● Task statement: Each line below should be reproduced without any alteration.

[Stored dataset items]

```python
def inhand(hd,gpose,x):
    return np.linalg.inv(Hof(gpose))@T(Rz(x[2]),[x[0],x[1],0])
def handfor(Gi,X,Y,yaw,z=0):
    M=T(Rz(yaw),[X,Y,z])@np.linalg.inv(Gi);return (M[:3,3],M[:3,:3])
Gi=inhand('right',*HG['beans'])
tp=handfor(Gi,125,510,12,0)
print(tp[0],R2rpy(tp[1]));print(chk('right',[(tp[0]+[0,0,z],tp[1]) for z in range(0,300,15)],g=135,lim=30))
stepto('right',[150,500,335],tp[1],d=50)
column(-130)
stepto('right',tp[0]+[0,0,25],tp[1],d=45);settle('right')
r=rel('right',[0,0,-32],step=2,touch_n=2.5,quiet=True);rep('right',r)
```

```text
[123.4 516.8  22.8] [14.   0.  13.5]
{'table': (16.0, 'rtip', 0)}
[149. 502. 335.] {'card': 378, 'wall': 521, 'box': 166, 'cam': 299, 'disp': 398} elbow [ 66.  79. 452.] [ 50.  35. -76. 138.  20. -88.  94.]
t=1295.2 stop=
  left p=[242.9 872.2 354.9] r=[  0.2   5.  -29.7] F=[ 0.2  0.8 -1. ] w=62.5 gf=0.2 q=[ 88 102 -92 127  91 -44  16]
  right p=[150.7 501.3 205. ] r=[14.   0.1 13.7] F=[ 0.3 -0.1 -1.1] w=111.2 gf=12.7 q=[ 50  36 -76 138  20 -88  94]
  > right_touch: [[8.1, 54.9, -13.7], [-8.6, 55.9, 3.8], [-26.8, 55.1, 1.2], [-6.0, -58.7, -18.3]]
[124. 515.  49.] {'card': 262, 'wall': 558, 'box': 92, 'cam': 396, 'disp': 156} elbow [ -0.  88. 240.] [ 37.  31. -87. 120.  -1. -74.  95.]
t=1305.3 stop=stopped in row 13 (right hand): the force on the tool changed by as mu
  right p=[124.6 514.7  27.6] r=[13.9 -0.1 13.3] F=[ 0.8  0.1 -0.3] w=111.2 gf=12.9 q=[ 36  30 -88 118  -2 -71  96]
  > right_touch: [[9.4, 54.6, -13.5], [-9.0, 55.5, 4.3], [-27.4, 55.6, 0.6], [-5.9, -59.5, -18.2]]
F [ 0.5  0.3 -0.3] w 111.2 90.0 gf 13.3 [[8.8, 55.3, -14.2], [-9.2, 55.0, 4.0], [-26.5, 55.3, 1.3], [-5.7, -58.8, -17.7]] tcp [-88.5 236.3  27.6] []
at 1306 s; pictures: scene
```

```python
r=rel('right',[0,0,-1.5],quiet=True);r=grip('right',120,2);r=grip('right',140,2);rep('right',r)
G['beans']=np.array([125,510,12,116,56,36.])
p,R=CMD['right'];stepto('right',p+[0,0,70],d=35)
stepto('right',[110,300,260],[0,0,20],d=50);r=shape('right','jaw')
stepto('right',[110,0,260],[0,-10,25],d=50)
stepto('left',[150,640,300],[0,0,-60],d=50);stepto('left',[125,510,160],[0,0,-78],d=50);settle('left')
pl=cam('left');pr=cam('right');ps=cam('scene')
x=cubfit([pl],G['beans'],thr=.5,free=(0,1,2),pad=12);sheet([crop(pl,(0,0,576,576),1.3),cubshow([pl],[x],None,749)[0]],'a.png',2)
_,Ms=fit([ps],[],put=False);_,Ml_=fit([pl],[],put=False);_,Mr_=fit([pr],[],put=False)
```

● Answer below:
```python
def inhand(hd,gpose,x):
    return np.linalg.inv(Hof(gpose))@T(Rz(x[2]),[x[0],x[1],0])
def handfor(Gi,X,Y,yaw,z=0):
    M=T(Rz(yaw),[X,Y,z])@np.linalg.inv(Gi);return (M[:3,3],M[:3,:3])
Gi=inhand('right',*HG['beans'])
tp=handfor(Gi,125,510,12,0)
print(tp[0],R2rpy(tp[1]));print(chk('right',[(tp[0]+[0,0,z],tp[1]) for z in range(0,300,15)],g=135,lim=30))
stepto('right',[150,500,335],tp[1],d=50)
column(-130)
stepto('right',tp[0]+[0,0,25],tp[1],d=45);settle('right')
r=rel('right',[0,0,-32],step=2,touch_n=2.5,quiet=True);rep('right',r)
```

```text
[123.4 516.8  22.8] [14.   0.  13.5]
{'table': (16.0, 'rtip', 0)}
[149. 502. 335.] {'card': 378, 'wall': 521, 'box': 166, 'cam': 299, 'disp': 398} elbow [ 66.  79. 452.] [ 50.  35. -76. 138.  20. -88.  94.]
t=1295.2 stop=
  left p=[242.9 872.2 354.9] r=[  0.2   5.  -29.7] F=[ 0.2  0.8 -1. ] w=62.5 gf=0.2 q=[ 88 102 -92 127  91 -44  16]
  right p=[150.7 501.3 205. ] r=[14.   0.1 13.7] F=[ 0.3 -0.1 -1.1] w=111.2 gf=12.7 q=[ 50  36 -76 138  20 -88  94]
  > right_touch: [[8.1, 54.9, -13.7], [-8.6, 55.9, 3.8], [-26.8, 55.1, 1.2], [-6.0, -58.7, -18.3]]
[124. 515.  49.] {'card': 262, 'wall': 558, 'box': 92, 'cam': 396, 'disp': 156} elbow [ -0.  88. 240.] [ 37.  31. -87. 120.  -1. -74.  95.]
t=1305.3 stop=stopped in row 13 (right hand): the force on the tool changed by as mu
  right p=[124.6 514.7  27.6] r=[13.9 -0.1 13.3] F=[ 0.8  0.1 -0.3] w=111.2 gf=12.9 q=[ 36  30 -88 118  -2 -71  96]
  > right_touch: [[9.4, 54.6, -13.5], [-9.0, 55.5, 4.3], [-27.4, 55.6, 0.6], [-5.9, -59.5, -18.2]]
F [ 0.5  0.3 -0.3] w 111.2 90.0 gf 13.3 [[8.8, 55.3, -14.2], [-9.2, 55.0, 4.0], [-26.5, 55.3, 1.3], [-5.7, -58.8, -17.7]] tcp [-88.5 236.3  27.6] []
at 1306 s; pictures: scene
```

```python
r=rel('right',[0,0,-1.5],quiet=True);r=grip('right',120,2);r=grip('right',140,2);rep('right',r)
G['beans']=np.array([125,510,12,116,56,36.])
p,R=CMD['right'];stepto('right',p+[0,0,70],d=35)
stepto('right',[110,300,260],[0,0,20],d=50);r=shape('right','jaw')
stepto('right',[110,0,260],[0,-10,25],d=50)
stepto('left',[150,640,300],[0,0,-60],d=50);stepto('left',[125,510,160],[0,0,-78],d=50);settle('left')
pl=cam('left');pr=cam('right');ps=cam('scene')
x=cubfit([pl],G['beans'],thr=.5,free=(0,1,2),pad=12);sheet([crop(pl,(0,0,576,576),1.3),cubshow([pl],[x],None,749)[0]],'a.png',2)
_,Ms=fit([ps],[],put=False);_,Ml_=fit([pl],[],put=False);_,Mr_=fit([pr],[],put=False)
```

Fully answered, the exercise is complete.